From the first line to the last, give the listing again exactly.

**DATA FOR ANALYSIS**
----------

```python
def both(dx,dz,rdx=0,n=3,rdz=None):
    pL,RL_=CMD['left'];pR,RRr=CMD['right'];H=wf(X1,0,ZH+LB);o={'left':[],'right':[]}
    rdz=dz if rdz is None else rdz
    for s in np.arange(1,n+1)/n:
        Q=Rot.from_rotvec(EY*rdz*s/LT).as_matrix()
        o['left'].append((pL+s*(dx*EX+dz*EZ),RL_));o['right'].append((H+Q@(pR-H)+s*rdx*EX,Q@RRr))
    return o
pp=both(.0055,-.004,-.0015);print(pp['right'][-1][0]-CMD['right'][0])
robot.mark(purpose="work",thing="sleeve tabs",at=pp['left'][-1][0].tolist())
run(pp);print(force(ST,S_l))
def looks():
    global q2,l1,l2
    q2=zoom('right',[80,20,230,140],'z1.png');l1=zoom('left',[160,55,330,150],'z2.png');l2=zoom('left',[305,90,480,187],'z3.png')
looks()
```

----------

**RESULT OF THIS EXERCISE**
```python
def both(dx,dz,rdx=0,n=3,rdz=None):
    pL,RL_=CMD['left'];pR,RRr=CMD['right'];H=wf(X1,0,ZH+LB);o={'left':[],'right':[]}
    rdz=dz if rdz is None else rdz
    for s in np.arange(1,n+1)/n:
        Q=Rot.from_rotvec(EY*rdz*s/LT).as_matrix()
        o['left'].append((pL+s*(dx*EX+dz*EZ),RL_));o['right'].append((H+Q@(pR-H)+s*rdx*EX,Q@RRr))
    return o
pp=both(.0055,-.004,-.0015);print(pp['right'][-1][0]-CMD['right'][0])
robot.mark(purpose="work",thing="sleeve tabs",at=pp['left'][-1][0].tolist())
run(pp);print(force(ST,S_l))
def looks():
    global q2,l1,l2
    q2=zoom('right',[80,20,230,140],'z1.png');l1=zoom('left',[160,55,330,150],'z2.png');l2=zoom('left',[305,90,480,187],'z3.png')
looks()
```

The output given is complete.